EX-3.1 2 d796335dex31.htm EX-3.1 EX-3.1

Exhibit 3.1

CNB Financial Corporation

Third Amended and Restated Articles of Incorporation

 

1.

The name of the corporation is: CNB Financial Corporation.

 

2.

The address of the registered office of the corporation in Pennsylvania (which is located in Clearfield County) is:

1 South Second Street

Clearfield, PA 16830

 

3.

The corporation is incorporated under the Business Corporation Law of 1988, as amended (the “BCL”). The term of the corporation shall be perpetual.

 

4.

The aggregate number of shares that the corporation shall have authority to issue is 50,000,000 shares, no par value per share.
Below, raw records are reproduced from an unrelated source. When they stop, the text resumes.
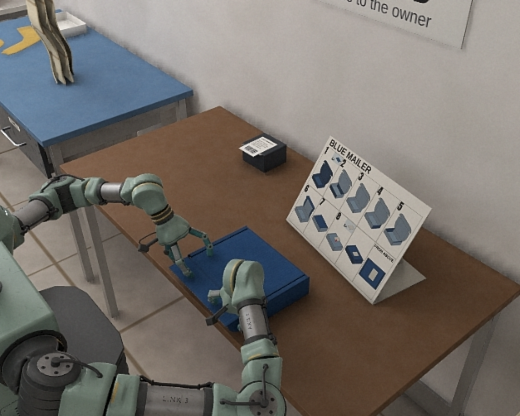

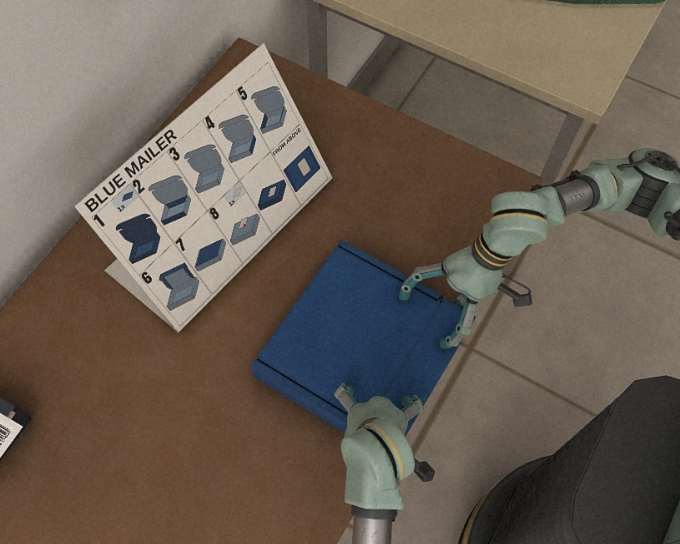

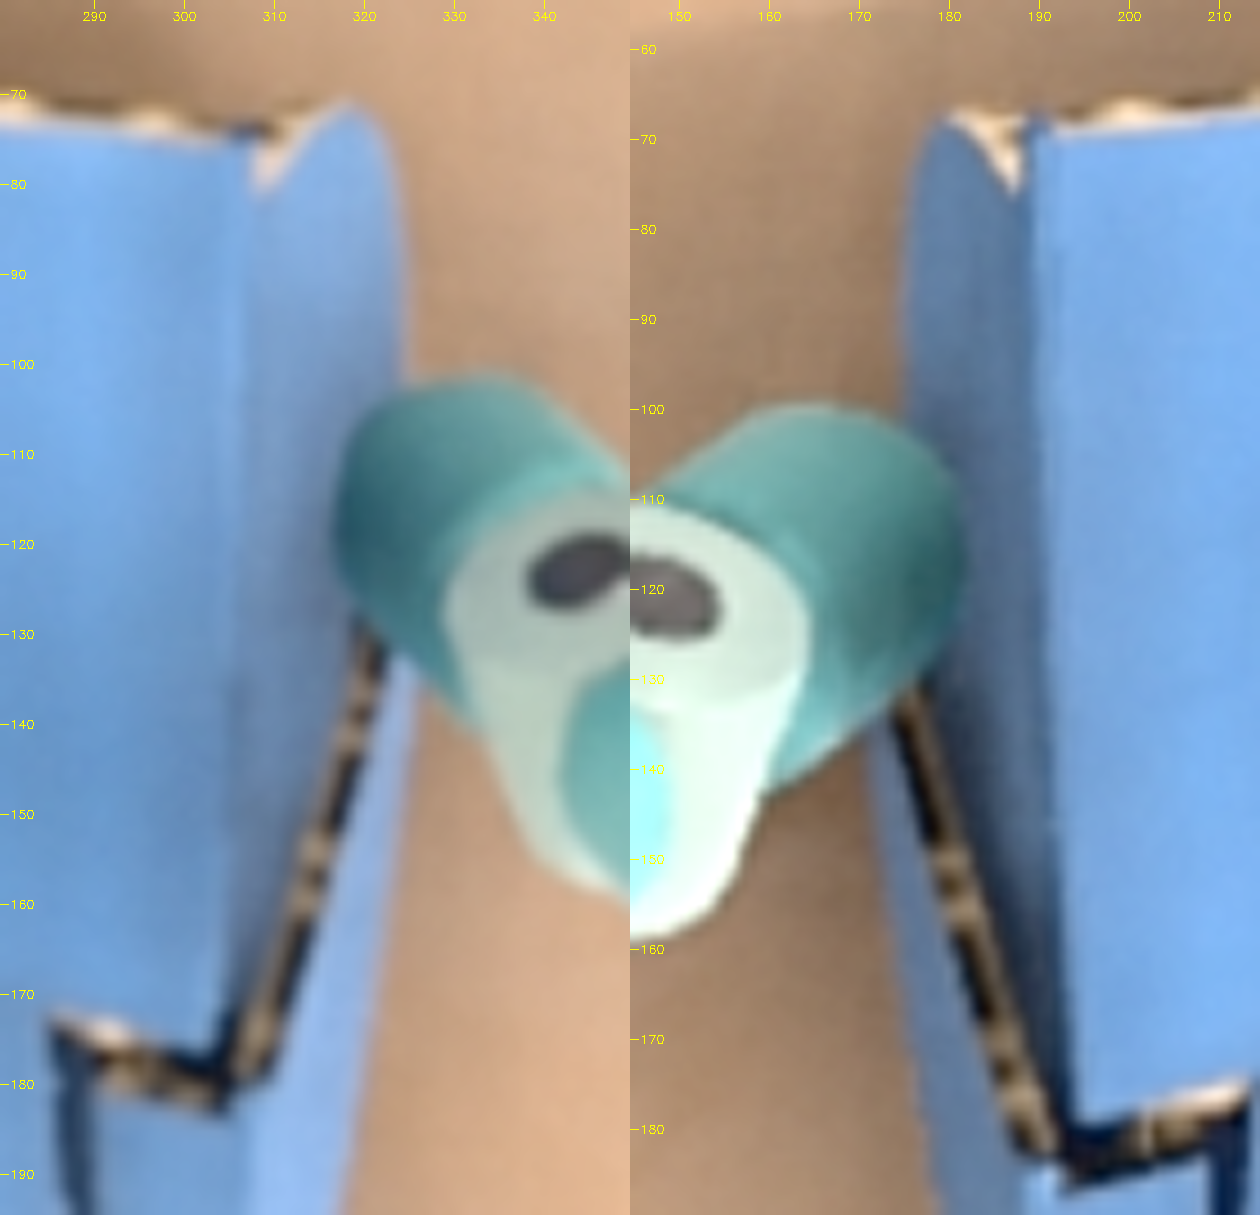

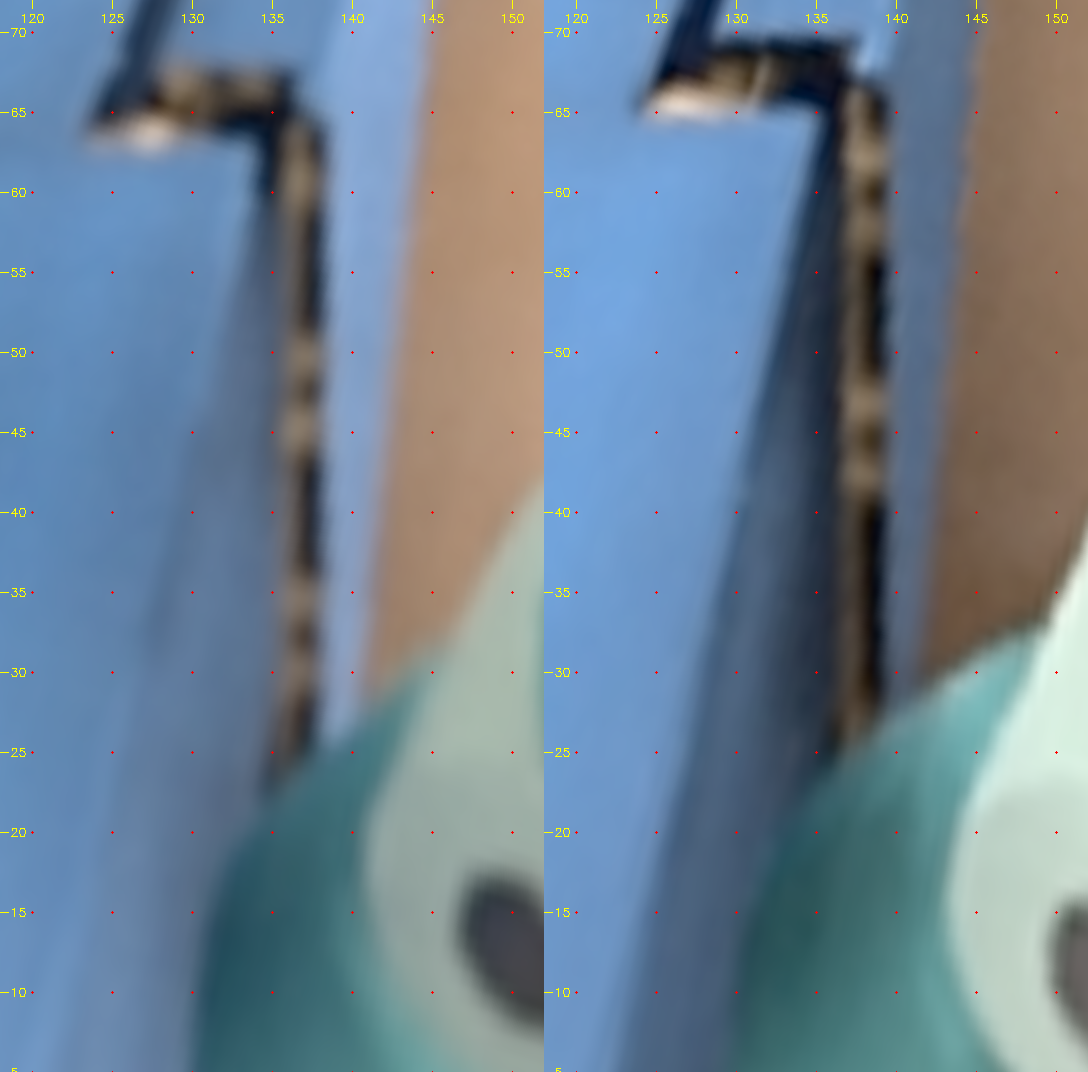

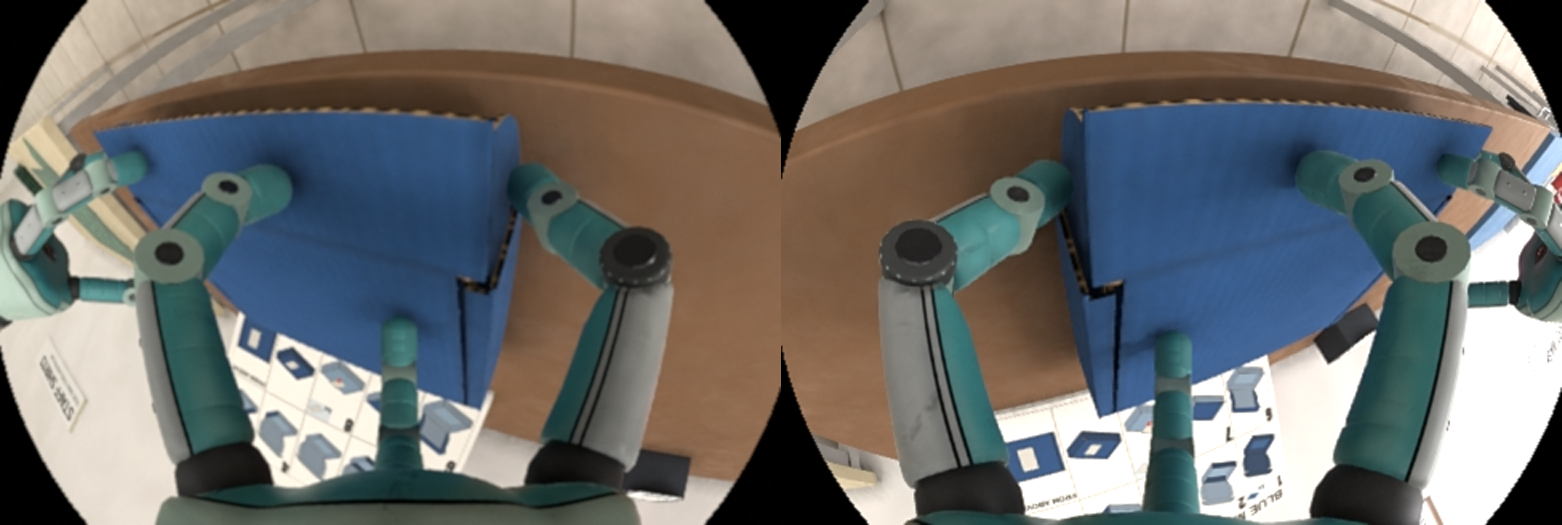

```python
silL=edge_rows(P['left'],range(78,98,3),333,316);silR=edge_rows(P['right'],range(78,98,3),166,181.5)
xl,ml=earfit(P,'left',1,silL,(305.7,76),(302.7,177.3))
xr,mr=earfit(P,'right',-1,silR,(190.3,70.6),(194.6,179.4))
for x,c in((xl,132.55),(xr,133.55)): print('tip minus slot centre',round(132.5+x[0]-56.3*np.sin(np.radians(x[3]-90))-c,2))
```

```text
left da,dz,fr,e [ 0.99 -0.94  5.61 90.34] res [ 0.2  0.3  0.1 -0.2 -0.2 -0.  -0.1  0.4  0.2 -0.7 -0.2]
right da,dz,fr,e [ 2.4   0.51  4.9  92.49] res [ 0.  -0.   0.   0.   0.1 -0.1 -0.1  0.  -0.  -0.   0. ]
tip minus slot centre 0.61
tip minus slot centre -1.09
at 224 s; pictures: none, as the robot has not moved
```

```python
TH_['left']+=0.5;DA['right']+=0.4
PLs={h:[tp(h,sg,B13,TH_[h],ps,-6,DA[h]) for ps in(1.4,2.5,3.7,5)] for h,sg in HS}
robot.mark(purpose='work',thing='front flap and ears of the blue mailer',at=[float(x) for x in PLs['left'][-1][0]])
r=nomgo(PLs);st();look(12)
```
The Board of Directors shall have the full authority permitted by law to divide the authorized and unissued shares into classes or series, or both, and to determine for any such class or series its designation and the number of shares of the class or series and the voting rights, preferences, limitations and special rights, if any, of the shares of the class or series.

 

5.

The shareholders shall not have preemptive rights or the right to cumulate their votes in the election of directors.

 

6.

The corporation shall have unlimited power to engage in and to do any lawful business for which corporations may be incorporated under the BCL.

 

7.

If the Board of Directors is classified by the Bylaws, the number of directors of each class shall be determined by the Board of Directors and need not be equal.

 

8.

In order to effect the merger or consolidation of this corporation into another corporation which is not a wholly owned subsidiary of this corporation, the affirmative vote of 66% of the outstanding shares entitled to vote shall be required.

 

9.

The Bylaws of the corporation may be amended by the affirmative vote of a majority of the votes cast by all shareholders entitled to vote on the matter; or by the affirmative vote of a majority of the directors present and voting at a meeting of the board of directors at which a quorum is present; provided that any bylaw provision amended or adopted by the board of directors that adversely affects the rights of the shareholders must be ratified by the affirmative vote of a majority of the votes cast by all shareholders entitled to vote on the matter prior to such amended or adopted bylaw provision taking effect; provided further that any bylaw provision amended or adopted by the shareholders may only be amended or repealed by the affirmative vote of a majority of the votes cast by all shareholders entitled to vote on the matter; and provided further that any bylaw provision amended or adopted by the board of directors may be amended or repealed by the affirmative vote of a majority of the votes cast by all shareholders entitled to vote on the matter.

 

10.

In elections for directors, if a quorum is present, directors shall be elected by a “majority of votes cast” (as de-fined herein), unless the election is contested, in which case directors shall be elected by a plurality of the votes cast. An election shall be contested if, as determined by the Board of Directors, the number of nominees exceeds the number of directors to be elected. For purposes of this Article 10, a “majority of votes cast” means that the number of shares voted “for” a director exceeds the number of votes cast “against” that director.

 

11.

The corporation may issue uncertificated shares of any or all classes and series of the corporation’s shares.